Why?  Why should I abandon an otherwise good recipe, simply because it 
contains an item or two I do not care for?  It is much easier to SUBSTITUTE.  
And, so long as the substitution (again) is "period and appropriate", then 
why not?  It is the unrelenting, dogmatic attitude listed above which gives 
SCA cooks a bad image to new participants.   Rather than "ordering" someone 
to stop the recipe, why not make a suggestion as to what may be substituted 
to keep it in the "period" time frame?  It was done in period.  It had to be. 
 Substitutions are NOT a modern phenomenon.

>  There are hundreds of existing period recipes to
>  choose from.
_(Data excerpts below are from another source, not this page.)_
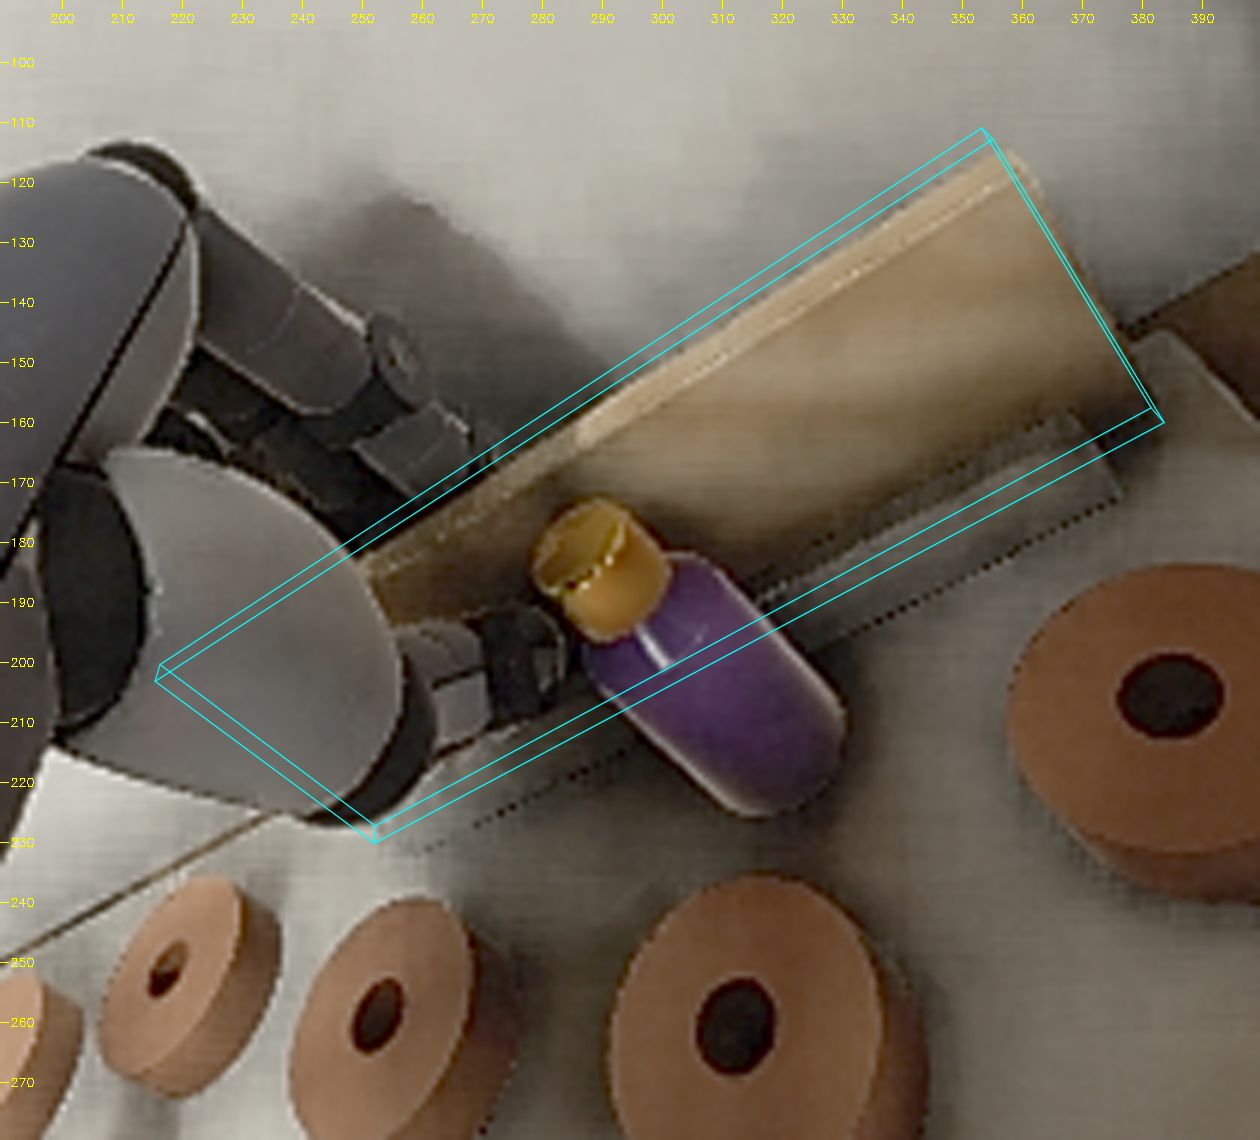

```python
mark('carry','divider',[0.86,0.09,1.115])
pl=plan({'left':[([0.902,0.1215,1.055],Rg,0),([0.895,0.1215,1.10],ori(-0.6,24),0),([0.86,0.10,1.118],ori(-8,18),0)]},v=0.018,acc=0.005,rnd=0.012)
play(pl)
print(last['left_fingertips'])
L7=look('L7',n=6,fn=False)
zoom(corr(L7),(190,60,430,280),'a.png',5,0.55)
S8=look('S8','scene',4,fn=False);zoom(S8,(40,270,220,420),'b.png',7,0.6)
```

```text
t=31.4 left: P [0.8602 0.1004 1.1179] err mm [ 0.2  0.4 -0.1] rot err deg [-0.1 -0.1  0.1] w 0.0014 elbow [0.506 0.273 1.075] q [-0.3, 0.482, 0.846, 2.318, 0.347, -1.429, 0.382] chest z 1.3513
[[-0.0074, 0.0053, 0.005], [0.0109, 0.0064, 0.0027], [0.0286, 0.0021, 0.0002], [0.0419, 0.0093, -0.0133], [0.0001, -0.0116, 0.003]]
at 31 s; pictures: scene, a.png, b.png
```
Why pick a recipe you don't like and then
>  corrupt it?  There is no justification for this.

There is plenty of justification for this, and it is as old as life itself.  
It is called "personal preference".
  
>  >        Even our own beloved SCA cooks are doing this
>  > on this list.  The 
>  > recipe for Sekanjabin (spelling?) posted some time
>  > earlier is a great 
>  > example.  The author of this particular post, in the
>  > body of the text, offers 
>  > his/her substitutions.  And yes, these were "just
>  > because"...just because the 
>  > original did not taste good to him/her, and he/she
>  > felt these substitutions 
>  > would improve the palatability of the drink.  Now
>  > this, my friends, is 
>  > period!!  Is it authentic?  Probably so.  
>  
>  Prove it.  In my opinion these substitutions make the
>  recipe no longer Sekanjabin and are NOT period or
>  authentic.

Again, it comes down to a matter of nomenclature.  Your idea of "period" 
differs from mine (and obviously the author of the Sekanjabin post cited 
above).  Never the twain shall meet, it appears.

  But I don't have the right to
>  serve it at a banquet and say it is period to do so
>  just because the ingredients may or may not have been
>  used during period.  This is just wrong and should not
>  be encouraged. 

Certainly you have a "right" to do so.  It is not illegal.  Again, if you 
read my posts (which I am beginning to think that you have not), you will 
learn that I am not a proponent of bringing Kentucky Fried Chicken to a feast 
and calling it "period".  I am, however, suggesting that a 14th century 
Saracen dish may still be considered "period", so long as any substitutions 
made are "period and appropriate" to the style of dish being made.

>  
>  I'm sure
>  > those medieval folks who 
>  > did not care for hot peppers in their chocolate
>  > beverage left them out when 
>  > they made it.  
>  
>  I am sure that "medieval folks" knew neither chocolate
>  or hot peppers.  There may be some argument that it is
>  late renaissance, but it definitely isn't medieval.

Maybe not.  This was offered as an analogy (?) and little more.  I think most 
people caught this.  I should have been more precise, saying perhaps "nutmeg" 
and "elderberry".

>  
>  > Someone who did not care for cinnamon
>  > could very well have 
>  > thrown a handful of mace in instead, as well. 
>  
>  Okay.  Prove it.

I, personally, do not care for cinnamon, and have often times substituted 
mace in a recipe.  That is ABSOLUTE proof for my arguement.  Medieval cooks 
had personal tastes, just the way we do today.  To imply that personal 
preference did not come into play during the middle ages flies in the face of 
Sociology.  It always has, and it always will.  That's proof enough.
  
I was hoping to be able to drop this thread and move on.  I know others were 
hoping I would, as well.  But this kind of tyrranical attitude MUST be 
responded to.  Now, can we move on??

Balthazar of Blackmoor

Such a strange fascination, as I wallow in waste
That such a trivial victory could put a smile on your face.